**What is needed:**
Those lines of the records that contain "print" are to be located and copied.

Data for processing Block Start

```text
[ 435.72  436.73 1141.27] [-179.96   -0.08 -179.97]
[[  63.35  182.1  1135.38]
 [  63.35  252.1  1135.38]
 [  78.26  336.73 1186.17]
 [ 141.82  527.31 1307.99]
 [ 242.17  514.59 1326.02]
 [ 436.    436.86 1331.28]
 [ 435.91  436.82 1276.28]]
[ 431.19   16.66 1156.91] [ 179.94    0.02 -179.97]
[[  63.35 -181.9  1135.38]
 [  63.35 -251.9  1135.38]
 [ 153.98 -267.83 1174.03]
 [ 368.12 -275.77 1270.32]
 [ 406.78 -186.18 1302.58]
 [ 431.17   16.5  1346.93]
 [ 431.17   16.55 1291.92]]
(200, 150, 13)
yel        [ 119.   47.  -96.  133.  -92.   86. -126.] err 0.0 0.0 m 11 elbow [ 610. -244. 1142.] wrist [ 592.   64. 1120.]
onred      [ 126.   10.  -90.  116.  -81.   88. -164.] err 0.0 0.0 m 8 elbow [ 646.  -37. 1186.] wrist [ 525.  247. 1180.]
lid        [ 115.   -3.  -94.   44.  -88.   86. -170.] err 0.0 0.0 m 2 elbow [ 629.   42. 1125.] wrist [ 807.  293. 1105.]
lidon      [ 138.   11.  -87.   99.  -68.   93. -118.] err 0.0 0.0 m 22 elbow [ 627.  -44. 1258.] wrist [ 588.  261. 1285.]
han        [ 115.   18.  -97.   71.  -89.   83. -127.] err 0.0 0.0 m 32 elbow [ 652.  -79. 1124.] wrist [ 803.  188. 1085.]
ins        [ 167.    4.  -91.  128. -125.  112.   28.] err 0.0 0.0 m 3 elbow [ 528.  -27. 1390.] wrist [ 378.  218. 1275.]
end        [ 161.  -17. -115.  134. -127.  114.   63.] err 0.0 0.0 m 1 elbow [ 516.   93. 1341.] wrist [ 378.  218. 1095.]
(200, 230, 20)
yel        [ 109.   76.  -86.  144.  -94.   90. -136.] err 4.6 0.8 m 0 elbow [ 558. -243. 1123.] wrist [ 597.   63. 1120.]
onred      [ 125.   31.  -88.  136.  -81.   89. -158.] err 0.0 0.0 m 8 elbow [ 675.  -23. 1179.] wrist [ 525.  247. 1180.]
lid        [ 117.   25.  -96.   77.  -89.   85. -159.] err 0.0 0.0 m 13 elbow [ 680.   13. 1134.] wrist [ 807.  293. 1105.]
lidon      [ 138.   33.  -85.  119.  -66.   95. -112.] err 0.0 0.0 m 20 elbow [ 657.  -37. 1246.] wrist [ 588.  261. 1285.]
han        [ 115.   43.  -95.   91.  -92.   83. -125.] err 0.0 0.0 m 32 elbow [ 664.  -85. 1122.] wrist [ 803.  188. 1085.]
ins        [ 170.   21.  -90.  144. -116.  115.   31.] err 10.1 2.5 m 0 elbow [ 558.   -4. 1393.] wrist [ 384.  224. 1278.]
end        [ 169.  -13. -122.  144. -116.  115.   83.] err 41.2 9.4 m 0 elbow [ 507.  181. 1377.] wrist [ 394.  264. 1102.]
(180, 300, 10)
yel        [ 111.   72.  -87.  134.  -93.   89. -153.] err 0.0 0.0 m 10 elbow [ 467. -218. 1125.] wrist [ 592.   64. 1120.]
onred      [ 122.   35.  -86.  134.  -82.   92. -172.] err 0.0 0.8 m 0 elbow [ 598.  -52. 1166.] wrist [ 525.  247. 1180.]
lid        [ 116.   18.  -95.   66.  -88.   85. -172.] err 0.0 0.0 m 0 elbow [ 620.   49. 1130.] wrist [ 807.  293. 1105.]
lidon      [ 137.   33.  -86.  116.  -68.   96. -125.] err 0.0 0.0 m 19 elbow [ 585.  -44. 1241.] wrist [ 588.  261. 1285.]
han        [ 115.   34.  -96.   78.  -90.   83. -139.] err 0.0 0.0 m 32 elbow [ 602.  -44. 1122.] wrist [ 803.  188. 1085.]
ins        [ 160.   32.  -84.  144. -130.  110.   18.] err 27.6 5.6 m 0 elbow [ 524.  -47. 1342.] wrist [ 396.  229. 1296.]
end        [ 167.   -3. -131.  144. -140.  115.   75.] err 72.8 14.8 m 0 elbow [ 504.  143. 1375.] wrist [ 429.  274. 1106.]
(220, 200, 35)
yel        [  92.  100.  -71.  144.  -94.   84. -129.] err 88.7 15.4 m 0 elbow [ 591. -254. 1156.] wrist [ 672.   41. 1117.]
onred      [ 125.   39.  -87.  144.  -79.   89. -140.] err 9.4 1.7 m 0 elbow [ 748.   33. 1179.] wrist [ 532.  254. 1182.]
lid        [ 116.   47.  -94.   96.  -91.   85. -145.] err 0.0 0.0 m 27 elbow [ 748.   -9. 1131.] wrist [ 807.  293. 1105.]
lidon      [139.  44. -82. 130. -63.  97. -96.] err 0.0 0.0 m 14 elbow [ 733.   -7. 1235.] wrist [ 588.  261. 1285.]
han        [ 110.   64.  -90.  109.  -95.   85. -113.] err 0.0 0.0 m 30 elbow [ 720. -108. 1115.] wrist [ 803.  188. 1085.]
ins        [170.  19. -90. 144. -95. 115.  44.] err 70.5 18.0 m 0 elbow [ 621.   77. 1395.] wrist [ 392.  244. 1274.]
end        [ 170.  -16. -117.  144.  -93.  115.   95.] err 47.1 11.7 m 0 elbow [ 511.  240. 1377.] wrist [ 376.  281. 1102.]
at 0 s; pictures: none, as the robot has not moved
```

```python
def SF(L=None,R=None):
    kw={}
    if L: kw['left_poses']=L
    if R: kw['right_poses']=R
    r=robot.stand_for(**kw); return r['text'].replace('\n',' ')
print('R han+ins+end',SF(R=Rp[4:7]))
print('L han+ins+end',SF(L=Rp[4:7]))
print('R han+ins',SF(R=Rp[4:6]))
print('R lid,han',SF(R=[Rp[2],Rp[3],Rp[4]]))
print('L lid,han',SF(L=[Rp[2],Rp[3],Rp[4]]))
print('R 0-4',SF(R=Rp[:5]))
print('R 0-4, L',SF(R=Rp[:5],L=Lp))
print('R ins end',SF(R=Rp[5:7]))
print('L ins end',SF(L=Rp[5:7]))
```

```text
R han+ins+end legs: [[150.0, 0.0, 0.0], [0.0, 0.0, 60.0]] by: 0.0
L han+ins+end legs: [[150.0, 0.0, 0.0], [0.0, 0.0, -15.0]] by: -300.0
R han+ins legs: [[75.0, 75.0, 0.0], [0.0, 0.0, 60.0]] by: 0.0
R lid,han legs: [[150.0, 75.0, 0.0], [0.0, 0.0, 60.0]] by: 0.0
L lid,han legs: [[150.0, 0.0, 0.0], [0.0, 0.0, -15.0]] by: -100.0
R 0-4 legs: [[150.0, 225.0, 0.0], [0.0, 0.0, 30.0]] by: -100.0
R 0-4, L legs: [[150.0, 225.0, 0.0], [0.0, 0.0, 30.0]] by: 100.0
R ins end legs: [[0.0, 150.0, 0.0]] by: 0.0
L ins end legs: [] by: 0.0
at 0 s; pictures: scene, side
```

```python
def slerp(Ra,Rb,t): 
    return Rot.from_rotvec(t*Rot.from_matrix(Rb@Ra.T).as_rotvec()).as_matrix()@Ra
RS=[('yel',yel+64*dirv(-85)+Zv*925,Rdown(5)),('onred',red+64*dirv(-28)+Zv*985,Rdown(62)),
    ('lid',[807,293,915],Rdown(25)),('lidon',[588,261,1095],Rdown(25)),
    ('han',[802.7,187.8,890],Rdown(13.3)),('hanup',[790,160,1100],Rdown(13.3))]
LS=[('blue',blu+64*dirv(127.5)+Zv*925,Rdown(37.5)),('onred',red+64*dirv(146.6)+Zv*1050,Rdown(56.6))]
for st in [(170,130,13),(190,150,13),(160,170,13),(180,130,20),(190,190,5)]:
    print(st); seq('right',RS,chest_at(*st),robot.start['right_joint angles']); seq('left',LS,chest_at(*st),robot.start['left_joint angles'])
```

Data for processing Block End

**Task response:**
print('R han+ins+end',SF(R=Rp[4:7]))
print('L han+ins+end',SF(L=Rp[4:7]))
print('R han+ins',SF(R=Rp[4:6]))
print('R lid,han',SF(R=[Rp[2],Rp[3],Rp[4]]))
print('L lid,han',SF(L=[Rp[2],Rp[3],Rp[4]]))
print('R 0-4',SF(R=Rp[:5]))
print('R 0-4, L',SF(R=Rp[:5],L=Lp))
print('R ins end',SF(R=Rp[5:7]))
print('L ins end',SF(L=Rp[5:7]))
    print(st); seq('right',RS,chest_at(*st),robot.start['right_joint angles']); seq('left',LS,chest_at(*st),robot.start['left_joint angles'])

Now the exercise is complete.